August 2021 Healthcare Breaches

The Department of Health and Human Services (HHS) Office for Civil Rights (OCR) publicly posts breaches affecting 500 or more patients to their online breach portal, known as the “HIPAA Wall of Shame.” In August 2021, there were 38 breaches posted on the portal, affecting 5,120,289 patients. August 2021 healthcare breaches predominantly consisted of hacking incidents affecting healthcare providers, with 4,656,453 patients affected by hacking incidents targeting healthcare providers.

Overall, August 2021 healthcare breaches:

  • Affected 30 healthcare providers, representing 97.63% of total patients affected
  • Affected 4 business associates, representing 1.29% of total patients affected
  • Affected 4 health plans, representing 1.07% of total patients affected

August 2021 Hacking Incidents Affected 4.7 Million Patients

Hacking incidents are generally the leading cause behind healthcare breaches, and August was no different. In fact, 31 of the 38 August reported breaches were due to hacking incidents, representing 92.33 % of patients affected by August breaches (4,727,350 patients). 
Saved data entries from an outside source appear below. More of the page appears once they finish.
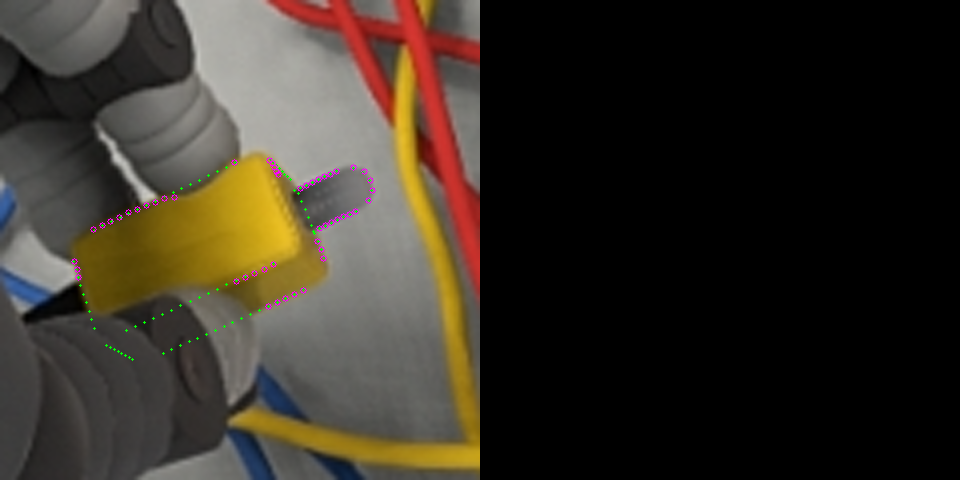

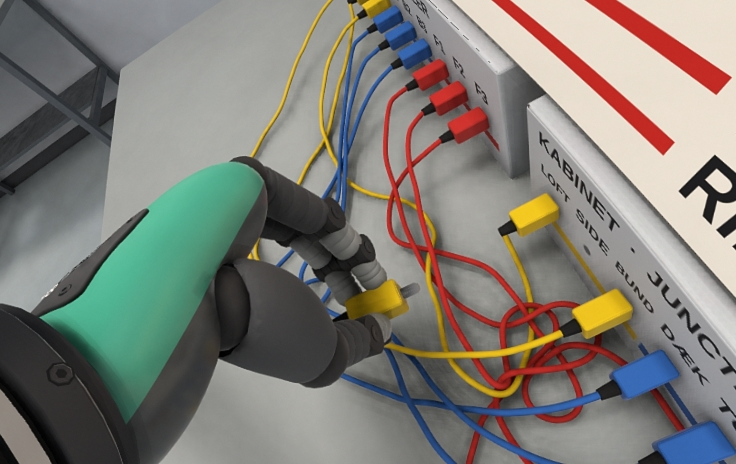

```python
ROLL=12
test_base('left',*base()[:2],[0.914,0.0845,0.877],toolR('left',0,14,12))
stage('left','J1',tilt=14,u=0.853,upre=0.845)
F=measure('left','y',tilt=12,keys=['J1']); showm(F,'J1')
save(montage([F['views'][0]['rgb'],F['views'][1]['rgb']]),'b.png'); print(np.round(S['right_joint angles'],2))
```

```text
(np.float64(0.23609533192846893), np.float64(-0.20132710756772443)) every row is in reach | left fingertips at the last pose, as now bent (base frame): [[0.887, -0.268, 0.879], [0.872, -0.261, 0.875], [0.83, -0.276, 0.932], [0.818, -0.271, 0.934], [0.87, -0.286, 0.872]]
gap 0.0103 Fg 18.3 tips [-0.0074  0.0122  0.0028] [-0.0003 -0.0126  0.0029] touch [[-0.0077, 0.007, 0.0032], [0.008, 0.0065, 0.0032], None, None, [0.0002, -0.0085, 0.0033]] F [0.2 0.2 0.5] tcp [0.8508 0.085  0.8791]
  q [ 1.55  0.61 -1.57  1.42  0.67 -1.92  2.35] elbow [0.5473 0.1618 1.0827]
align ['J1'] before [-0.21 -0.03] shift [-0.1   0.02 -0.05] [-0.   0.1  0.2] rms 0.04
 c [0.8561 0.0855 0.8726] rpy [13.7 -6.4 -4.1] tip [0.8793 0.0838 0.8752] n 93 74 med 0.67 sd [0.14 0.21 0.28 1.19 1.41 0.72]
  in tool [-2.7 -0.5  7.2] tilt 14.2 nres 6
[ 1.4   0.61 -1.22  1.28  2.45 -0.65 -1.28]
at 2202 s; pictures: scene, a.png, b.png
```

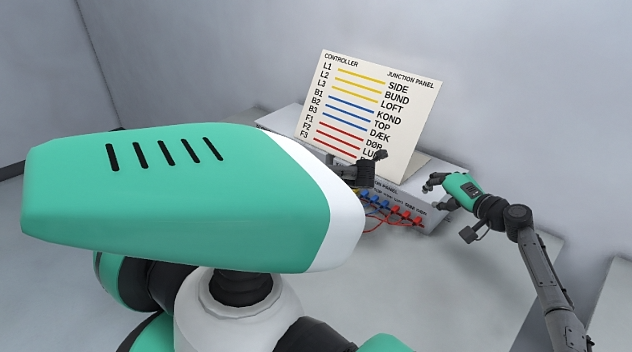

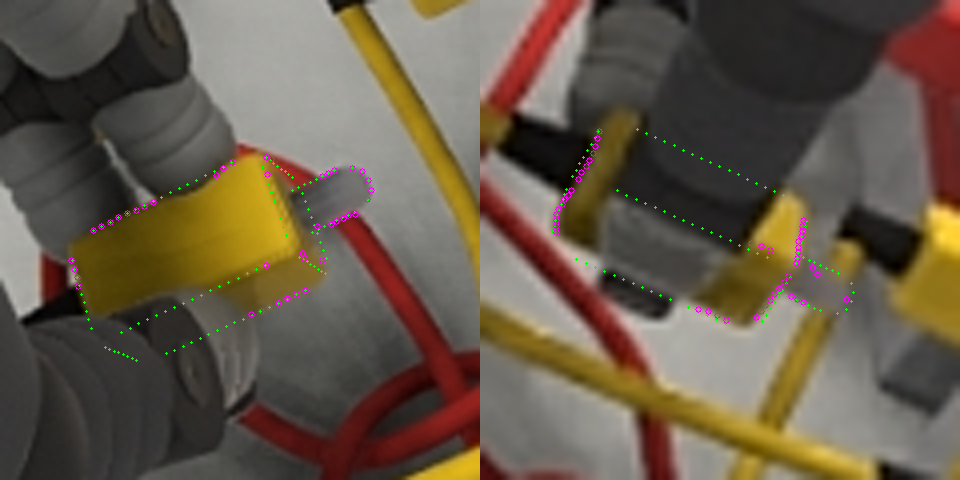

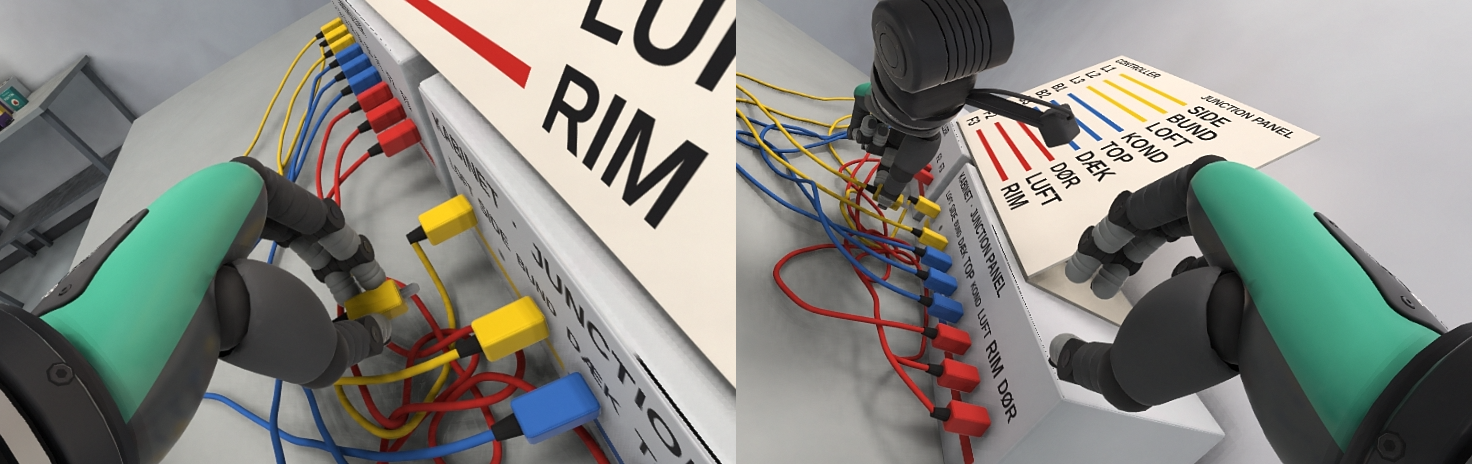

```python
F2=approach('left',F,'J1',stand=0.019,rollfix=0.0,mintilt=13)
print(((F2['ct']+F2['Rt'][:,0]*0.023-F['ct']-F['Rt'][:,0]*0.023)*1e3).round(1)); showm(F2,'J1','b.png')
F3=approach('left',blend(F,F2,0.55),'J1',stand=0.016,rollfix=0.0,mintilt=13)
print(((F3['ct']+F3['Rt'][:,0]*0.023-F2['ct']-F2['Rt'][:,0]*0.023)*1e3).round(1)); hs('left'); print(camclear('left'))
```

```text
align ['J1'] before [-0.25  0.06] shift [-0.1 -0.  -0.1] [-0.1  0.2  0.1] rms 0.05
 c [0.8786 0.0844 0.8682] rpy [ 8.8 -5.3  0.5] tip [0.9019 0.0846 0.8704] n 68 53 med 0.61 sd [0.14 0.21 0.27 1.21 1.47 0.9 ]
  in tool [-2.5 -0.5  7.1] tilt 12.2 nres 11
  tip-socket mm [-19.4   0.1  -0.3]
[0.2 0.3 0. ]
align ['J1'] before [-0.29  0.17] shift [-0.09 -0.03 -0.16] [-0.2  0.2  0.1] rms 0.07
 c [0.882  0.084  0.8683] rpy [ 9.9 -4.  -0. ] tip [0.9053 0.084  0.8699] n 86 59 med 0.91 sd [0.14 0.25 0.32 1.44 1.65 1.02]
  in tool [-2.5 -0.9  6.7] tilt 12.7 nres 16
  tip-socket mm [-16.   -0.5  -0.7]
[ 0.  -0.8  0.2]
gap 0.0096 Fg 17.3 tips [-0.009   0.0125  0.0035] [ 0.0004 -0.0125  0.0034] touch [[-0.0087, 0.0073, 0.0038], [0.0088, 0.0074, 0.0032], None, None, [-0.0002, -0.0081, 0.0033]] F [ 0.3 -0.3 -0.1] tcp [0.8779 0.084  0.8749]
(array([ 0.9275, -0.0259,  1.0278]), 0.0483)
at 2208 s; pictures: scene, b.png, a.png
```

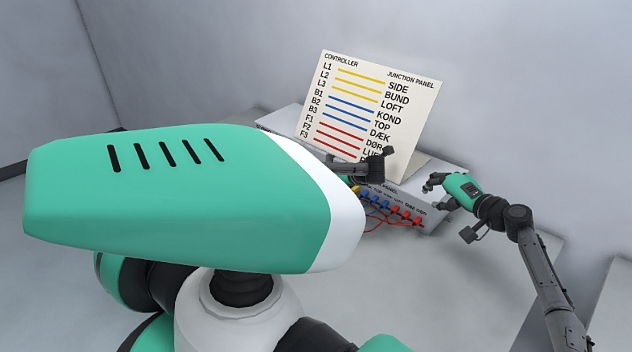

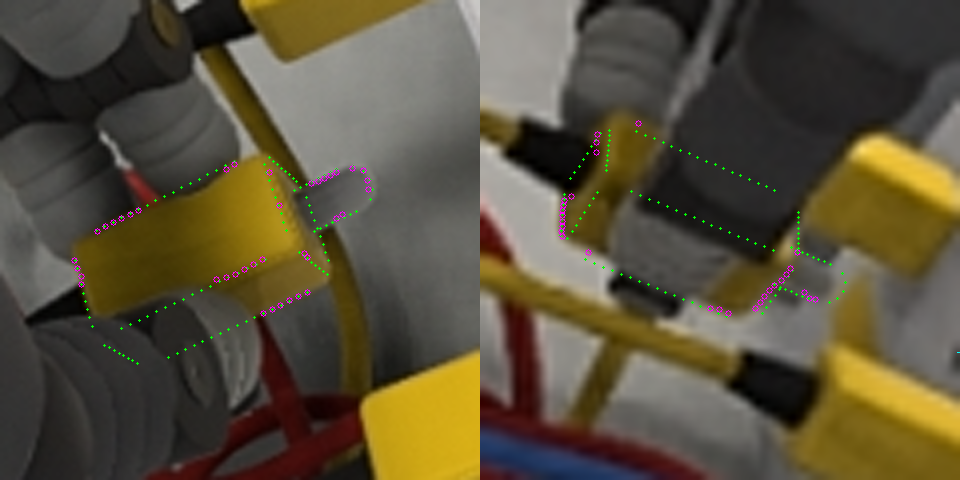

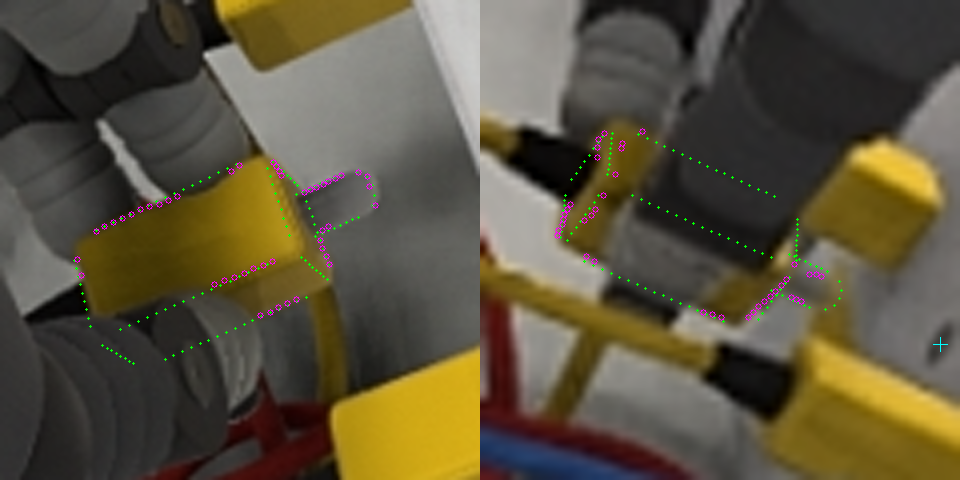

  • 25 healthcare providers were targeted by hacking incidents, affecting 4,656,453 patients, representing 98.5% of patients affected by hacking
  • 4 business associates were targeted by hacking incidents, affecting 66,201 patients, representing 1.40% of patients affected by hacking
  • 2 health plans were targeted by hacking incidents, affecting 4,696 patients, representing 0.10% of patients affected by hacking

Hackers infiltrated these healthcare organizations through two methods, network server hacks and email hacks (phishing). 

There were:

  • 18 network server hacking incidents, affecting 4,385,486 patients, representing 92.77% of patients affected by hacking
  • 13 email hacking incidents, affecting 341,864 patients, representing 7.23% of patients affected by hacking

How HIPAA Compliance Prevents Hacking

Hacking should be a concern for any business, but especially those working in healthcare. Hackers often target healthcare organizations to gain access to the sensitive information held on patients (protected health information). While hacking incidents seem to be unavoidable, there are certain ways in which you can better prepare your organization against hacking.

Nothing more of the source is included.